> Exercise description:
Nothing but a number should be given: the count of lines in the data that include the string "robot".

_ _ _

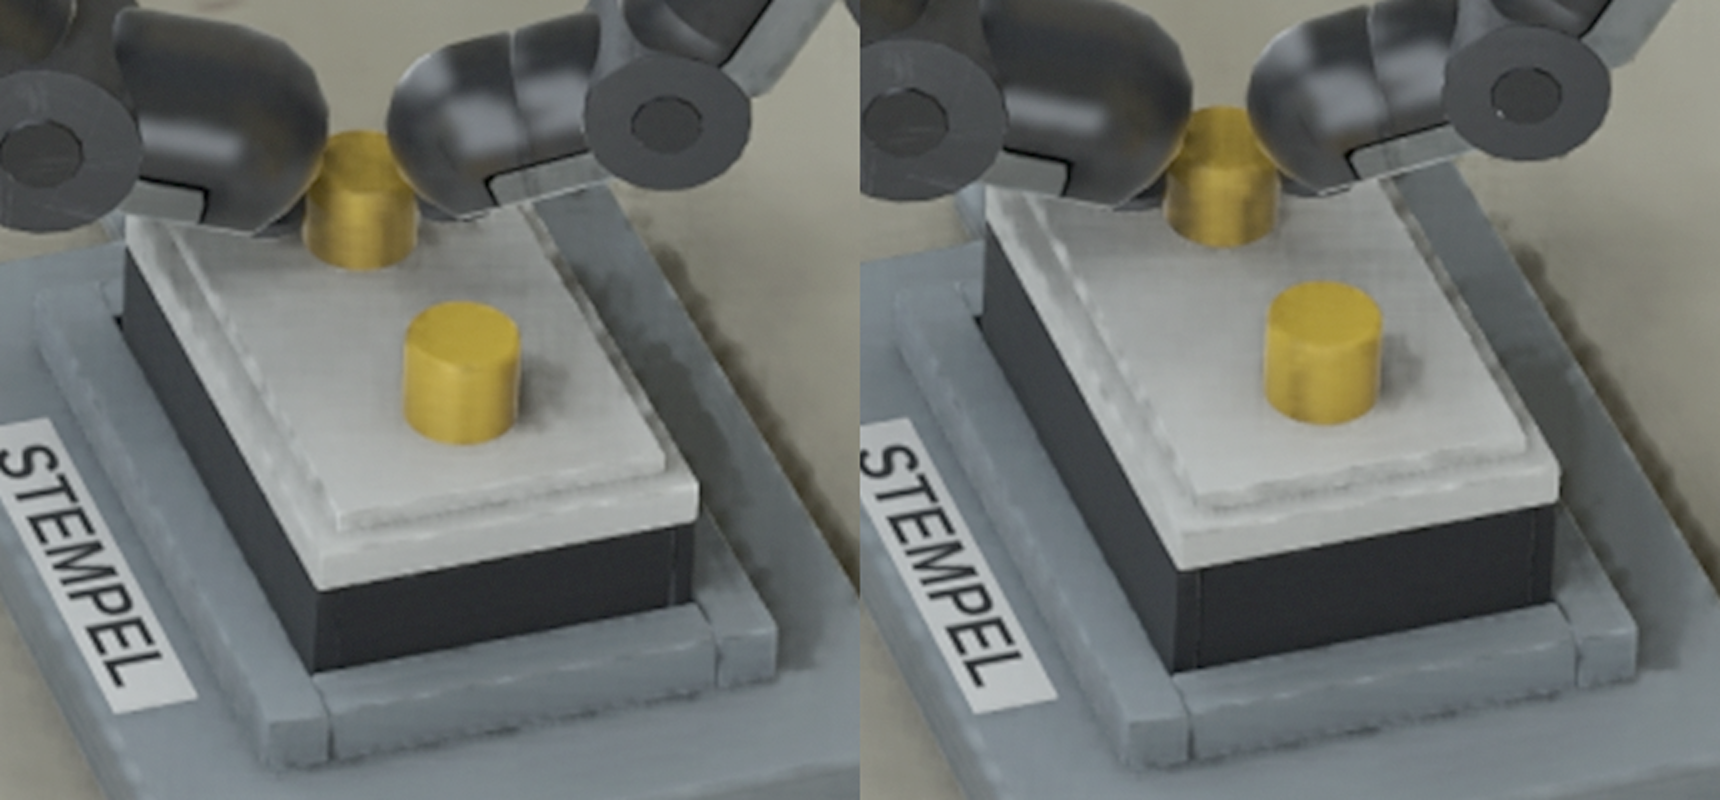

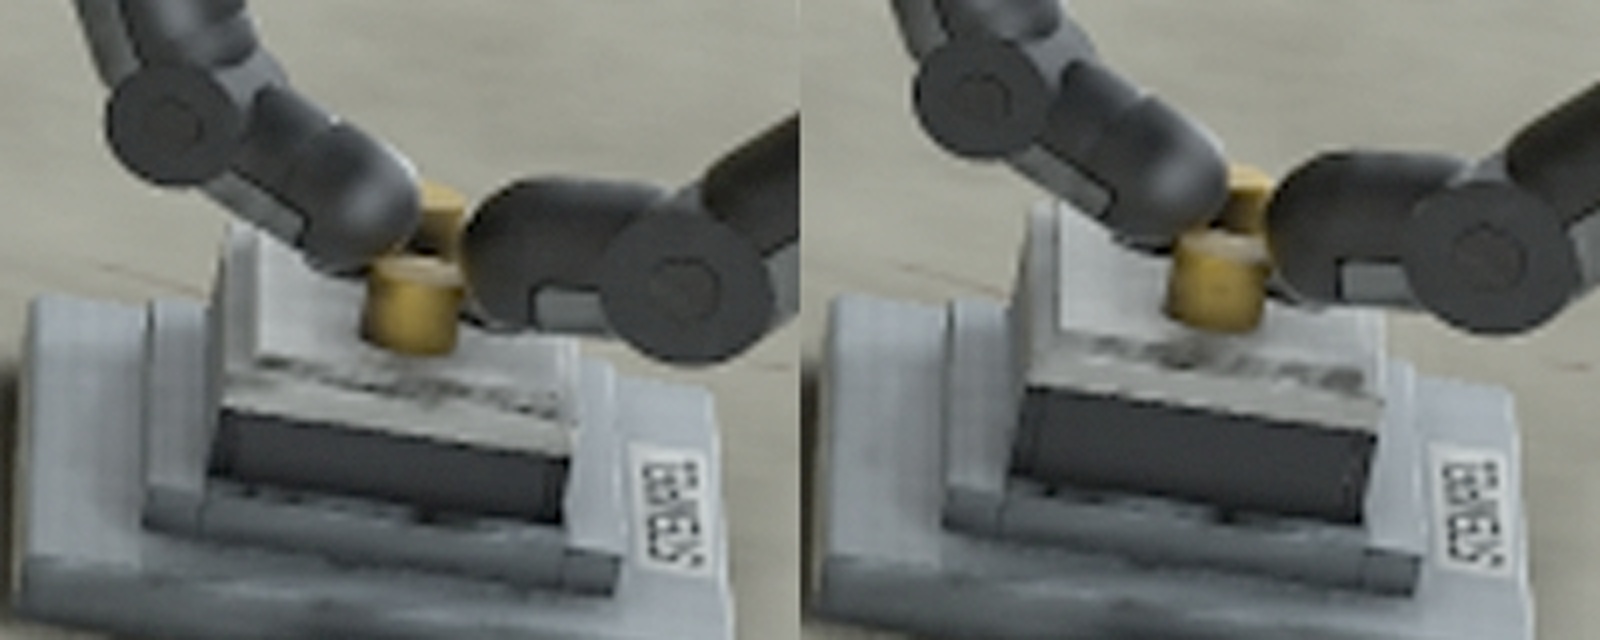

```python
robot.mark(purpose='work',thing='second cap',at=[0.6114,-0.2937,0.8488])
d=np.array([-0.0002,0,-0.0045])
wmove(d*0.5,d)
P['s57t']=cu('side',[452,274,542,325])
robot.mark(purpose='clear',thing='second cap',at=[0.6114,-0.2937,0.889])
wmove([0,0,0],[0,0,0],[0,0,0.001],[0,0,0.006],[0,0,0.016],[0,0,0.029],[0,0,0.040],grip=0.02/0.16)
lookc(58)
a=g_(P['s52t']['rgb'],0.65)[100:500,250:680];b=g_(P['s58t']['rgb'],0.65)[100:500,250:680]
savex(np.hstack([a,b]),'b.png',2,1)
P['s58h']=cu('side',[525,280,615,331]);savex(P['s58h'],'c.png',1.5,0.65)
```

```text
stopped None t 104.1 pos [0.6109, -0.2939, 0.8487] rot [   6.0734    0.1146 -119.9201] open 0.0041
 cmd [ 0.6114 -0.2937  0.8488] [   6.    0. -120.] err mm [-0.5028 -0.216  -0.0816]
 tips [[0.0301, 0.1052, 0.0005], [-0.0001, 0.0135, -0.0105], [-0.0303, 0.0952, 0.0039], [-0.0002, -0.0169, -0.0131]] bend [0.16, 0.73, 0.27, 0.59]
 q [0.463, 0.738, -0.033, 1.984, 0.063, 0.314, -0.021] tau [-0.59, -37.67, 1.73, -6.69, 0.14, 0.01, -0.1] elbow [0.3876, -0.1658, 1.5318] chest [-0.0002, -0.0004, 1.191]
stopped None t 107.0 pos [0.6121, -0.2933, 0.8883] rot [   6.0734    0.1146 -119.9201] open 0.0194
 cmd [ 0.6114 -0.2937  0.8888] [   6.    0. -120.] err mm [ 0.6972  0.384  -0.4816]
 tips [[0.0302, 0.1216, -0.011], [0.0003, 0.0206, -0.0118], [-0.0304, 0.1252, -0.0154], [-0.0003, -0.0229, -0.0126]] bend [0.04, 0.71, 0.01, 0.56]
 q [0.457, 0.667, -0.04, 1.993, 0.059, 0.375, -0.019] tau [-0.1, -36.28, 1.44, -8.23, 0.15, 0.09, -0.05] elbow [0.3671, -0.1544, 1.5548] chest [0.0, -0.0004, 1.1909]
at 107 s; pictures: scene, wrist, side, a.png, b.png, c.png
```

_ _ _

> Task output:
2